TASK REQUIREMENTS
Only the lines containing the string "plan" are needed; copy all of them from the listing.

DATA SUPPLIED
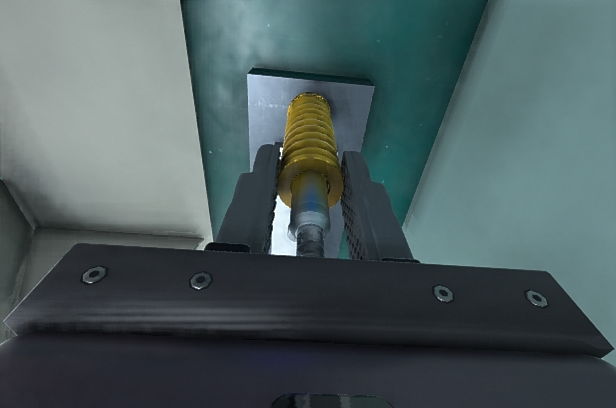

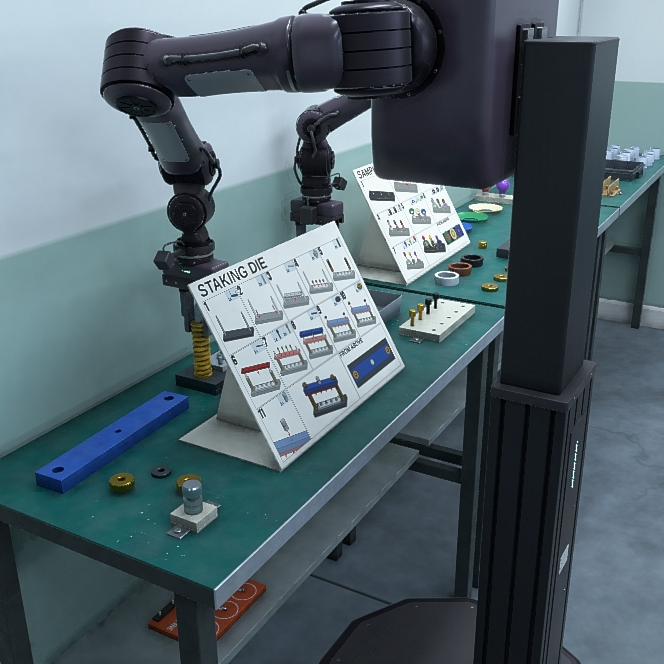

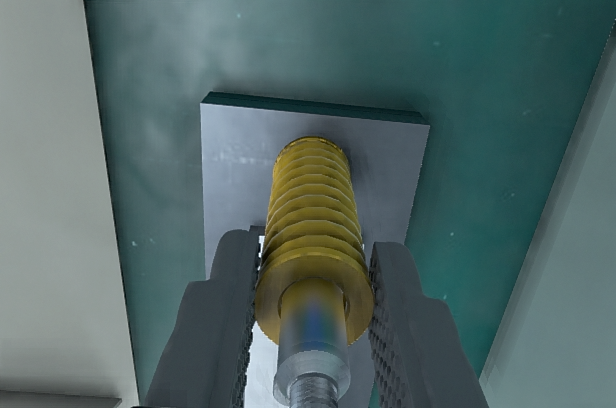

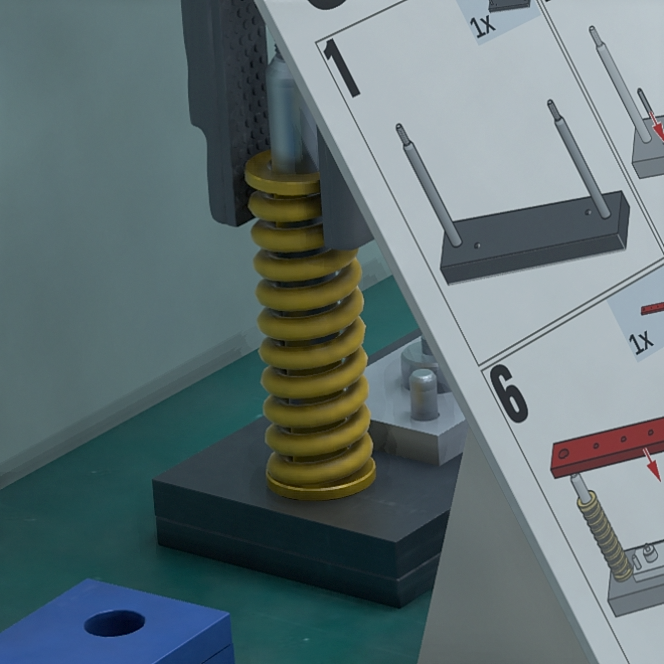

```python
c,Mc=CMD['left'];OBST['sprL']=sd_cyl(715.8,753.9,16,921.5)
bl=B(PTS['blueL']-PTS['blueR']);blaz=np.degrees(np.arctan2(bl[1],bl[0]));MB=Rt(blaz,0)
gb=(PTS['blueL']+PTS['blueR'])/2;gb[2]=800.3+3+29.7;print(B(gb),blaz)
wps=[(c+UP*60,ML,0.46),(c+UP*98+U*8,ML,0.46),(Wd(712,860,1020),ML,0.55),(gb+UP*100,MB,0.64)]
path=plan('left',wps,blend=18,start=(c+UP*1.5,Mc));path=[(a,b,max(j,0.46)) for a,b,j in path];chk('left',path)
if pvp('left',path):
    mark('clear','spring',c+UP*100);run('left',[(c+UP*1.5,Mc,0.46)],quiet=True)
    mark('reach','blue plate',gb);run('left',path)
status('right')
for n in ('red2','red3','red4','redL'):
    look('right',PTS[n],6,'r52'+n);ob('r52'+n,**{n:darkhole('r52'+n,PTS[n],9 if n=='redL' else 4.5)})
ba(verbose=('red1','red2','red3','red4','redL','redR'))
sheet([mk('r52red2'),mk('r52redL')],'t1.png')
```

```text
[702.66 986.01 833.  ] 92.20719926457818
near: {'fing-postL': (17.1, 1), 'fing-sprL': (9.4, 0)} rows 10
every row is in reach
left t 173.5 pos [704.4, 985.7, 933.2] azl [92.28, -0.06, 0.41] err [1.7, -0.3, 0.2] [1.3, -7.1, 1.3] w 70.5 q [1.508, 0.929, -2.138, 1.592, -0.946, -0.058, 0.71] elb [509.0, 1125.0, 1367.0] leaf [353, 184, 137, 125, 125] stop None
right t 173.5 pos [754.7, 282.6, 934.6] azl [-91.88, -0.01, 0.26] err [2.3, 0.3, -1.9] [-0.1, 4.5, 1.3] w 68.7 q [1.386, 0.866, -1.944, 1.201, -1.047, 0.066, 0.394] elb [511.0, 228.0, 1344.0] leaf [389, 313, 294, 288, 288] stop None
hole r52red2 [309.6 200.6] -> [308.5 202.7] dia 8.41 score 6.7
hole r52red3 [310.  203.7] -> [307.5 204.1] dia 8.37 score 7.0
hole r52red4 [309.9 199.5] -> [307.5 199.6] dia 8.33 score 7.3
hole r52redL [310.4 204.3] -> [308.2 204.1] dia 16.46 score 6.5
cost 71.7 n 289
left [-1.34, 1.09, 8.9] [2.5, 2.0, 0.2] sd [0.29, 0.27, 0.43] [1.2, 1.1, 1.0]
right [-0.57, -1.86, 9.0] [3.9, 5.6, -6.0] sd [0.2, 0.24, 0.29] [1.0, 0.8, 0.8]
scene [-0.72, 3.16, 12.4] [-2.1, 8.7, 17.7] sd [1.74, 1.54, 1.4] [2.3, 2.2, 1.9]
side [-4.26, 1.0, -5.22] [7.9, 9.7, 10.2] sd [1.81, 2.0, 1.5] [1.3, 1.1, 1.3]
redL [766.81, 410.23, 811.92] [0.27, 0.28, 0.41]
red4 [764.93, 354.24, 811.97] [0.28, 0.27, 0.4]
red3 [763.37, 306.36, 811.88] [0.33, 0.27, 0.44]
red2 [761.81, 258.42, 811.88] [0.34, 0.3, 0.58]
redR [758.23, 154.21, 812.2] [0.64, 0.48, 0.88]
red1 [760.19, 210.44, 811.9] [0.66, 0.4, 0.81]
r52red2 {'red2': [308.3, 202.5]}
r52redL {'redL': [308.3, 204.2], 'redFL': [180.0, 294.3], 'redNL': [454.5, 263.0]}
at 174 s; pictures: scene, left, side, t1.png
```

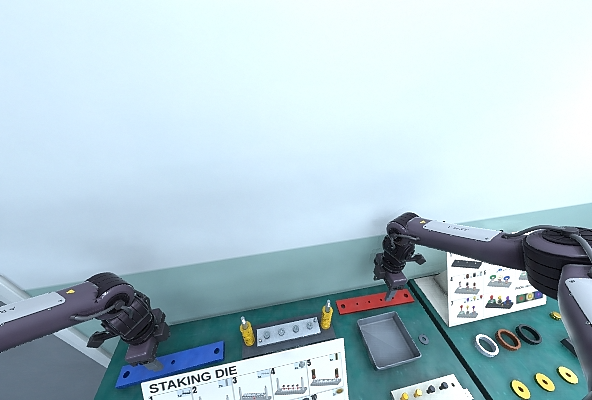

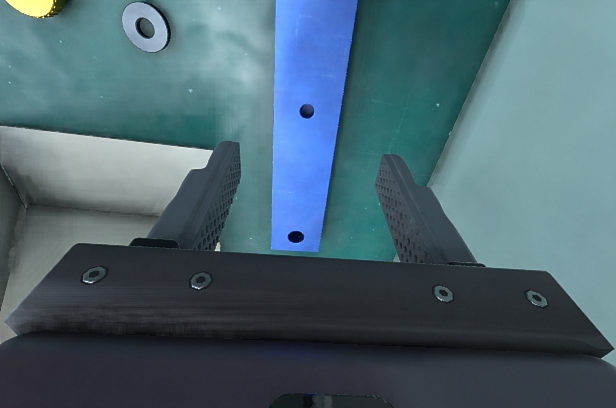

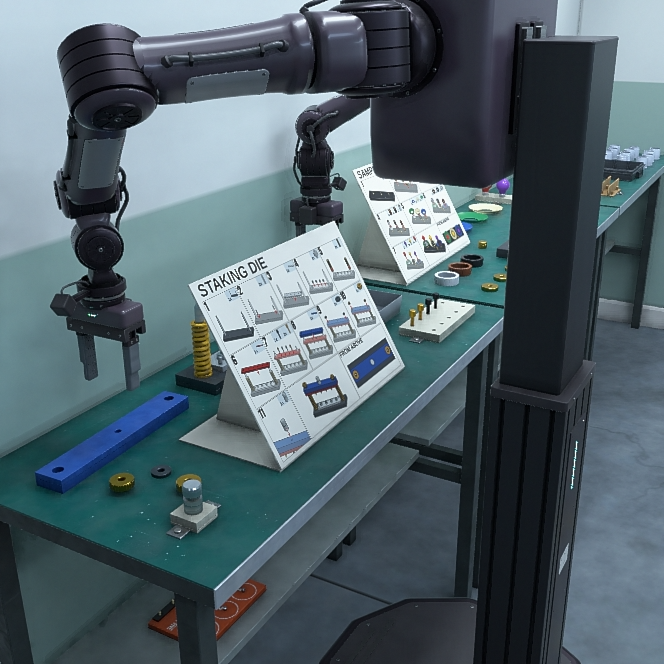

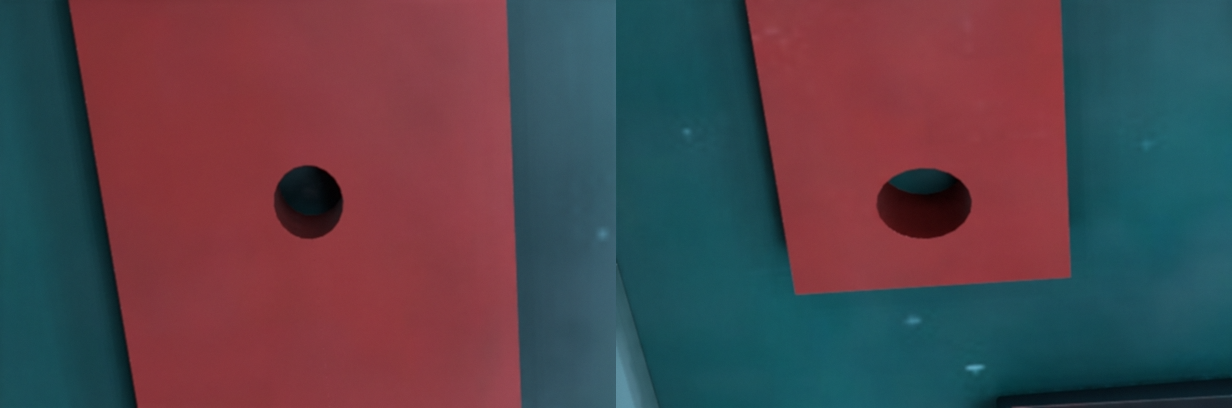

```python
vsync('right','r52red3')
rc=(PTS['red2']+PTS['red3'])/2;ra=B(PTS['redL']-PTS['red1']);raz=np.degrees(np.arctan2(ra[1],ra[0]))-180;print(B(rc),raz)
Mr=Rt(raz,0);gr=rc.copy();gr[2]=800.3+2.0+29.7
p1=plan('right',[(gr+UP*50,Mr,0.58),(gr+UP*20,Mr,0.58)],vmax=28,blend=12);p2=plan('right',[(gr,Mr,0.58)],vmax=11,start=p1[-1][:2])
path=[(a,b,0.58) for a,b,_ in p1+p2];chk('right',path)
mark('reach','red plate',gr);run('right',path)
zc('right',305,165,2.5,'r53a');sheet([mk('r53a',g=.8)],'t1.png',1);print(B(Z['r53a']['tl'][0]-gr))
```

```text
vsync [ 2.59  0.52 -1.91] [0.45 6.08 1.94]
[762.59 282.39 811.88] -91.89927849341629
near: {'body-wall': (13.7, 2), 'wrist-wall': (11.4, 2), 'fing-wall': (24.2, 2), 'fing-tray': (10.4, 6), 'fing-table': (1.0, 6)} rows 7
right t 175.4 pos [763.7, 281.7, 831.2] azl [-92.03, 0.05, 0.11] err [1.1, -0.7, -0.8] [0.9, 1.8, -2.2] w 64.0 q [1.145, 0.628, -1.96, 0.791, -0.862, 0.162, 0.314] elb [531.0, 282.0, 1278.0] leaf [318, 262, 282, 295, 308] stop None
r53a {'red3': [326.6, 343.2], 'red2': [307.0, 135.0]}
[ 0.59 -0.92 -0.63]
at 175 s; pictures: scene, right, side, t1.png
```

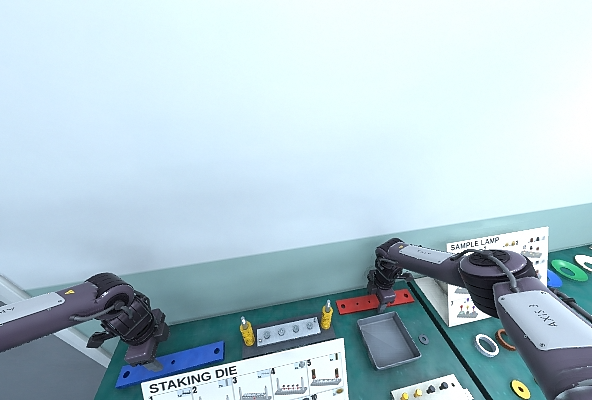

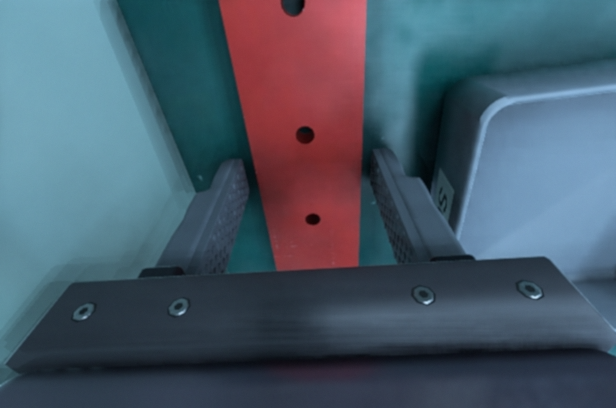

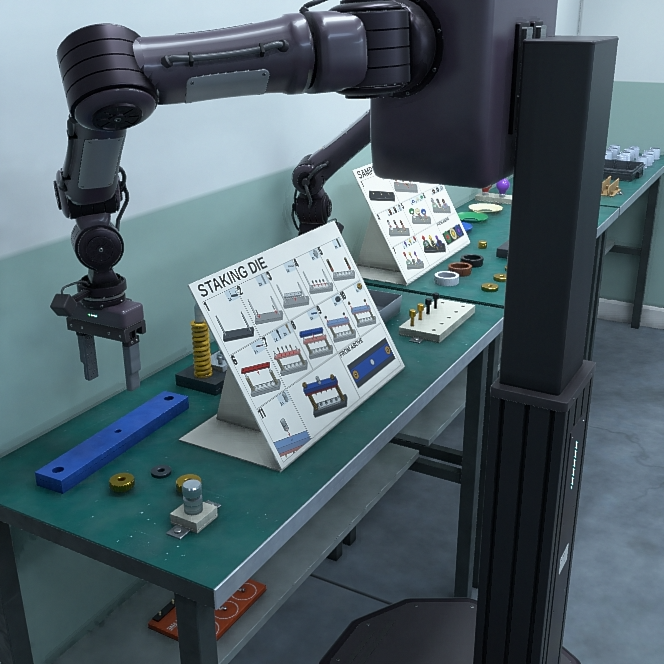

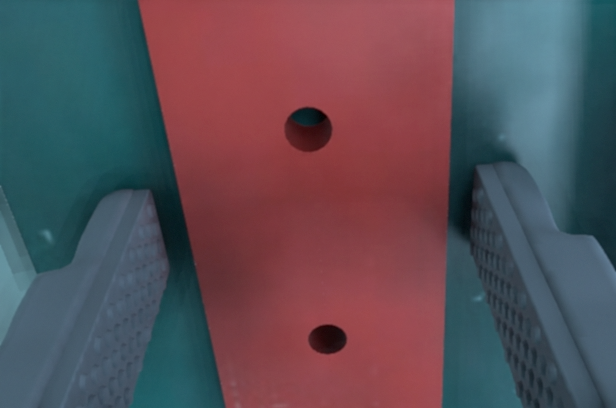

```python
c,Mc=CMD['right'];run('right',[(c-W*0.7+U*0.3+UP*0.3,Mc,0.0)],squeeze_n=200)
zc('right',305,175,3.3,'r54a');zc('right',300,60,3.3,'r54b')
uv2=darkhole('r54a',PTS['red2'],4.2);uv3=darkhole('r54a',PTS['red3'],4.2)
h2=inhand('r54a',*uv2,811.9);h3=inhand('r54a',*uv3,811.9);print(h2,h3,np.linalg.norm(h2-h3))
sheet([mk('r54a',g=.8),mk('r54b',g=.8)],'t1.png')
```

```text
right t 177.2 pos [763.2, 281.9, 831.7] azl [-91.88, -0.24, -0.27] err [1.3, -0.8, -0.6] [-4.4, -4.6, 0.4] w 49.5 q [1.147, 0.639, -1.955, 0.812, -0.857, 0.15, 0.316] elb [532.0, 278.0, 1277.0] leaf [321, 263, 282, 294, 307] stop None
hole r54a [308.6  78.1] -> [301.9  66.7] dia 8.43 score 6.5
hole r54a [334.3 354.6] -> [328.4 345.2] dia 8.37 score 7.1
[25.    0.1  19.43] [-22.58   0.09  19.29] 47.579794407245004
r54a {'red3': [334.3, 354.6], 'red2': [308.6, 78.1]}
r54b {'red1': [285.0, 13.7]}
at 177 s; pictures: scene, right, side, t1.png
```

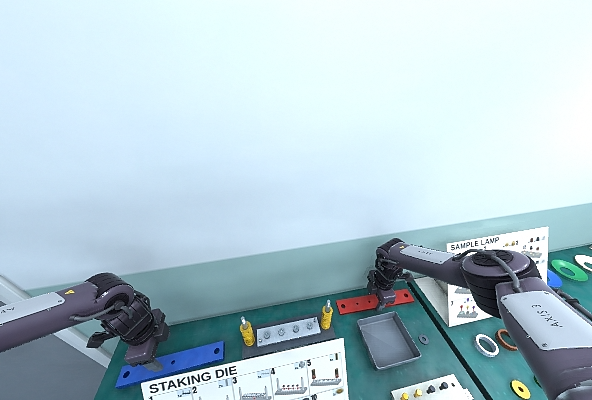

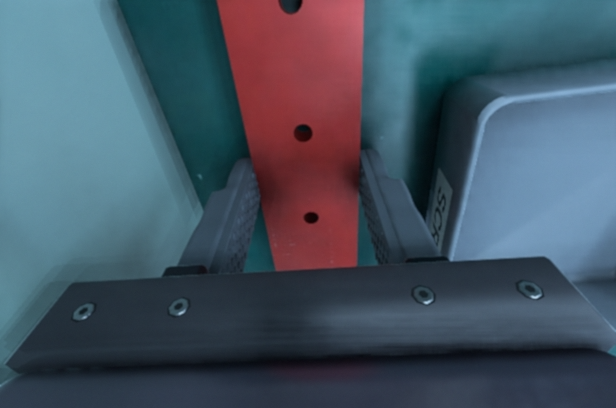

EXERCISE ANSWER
path=plan('left',wps,blend=18,start=(c+UP*1.5,Mc));path=[(a,b,max(j,0.46)) for a,b,j in path];chk('left',path)
p1=plan('right',[(gr+UP*50,Mr,0.58),(gr+UP*20,Mr,0.58)],vmax=28,blend=12);p2=plan('right',[(gr,Mr,0.58)],vmax=11,start=p1[-1][:2])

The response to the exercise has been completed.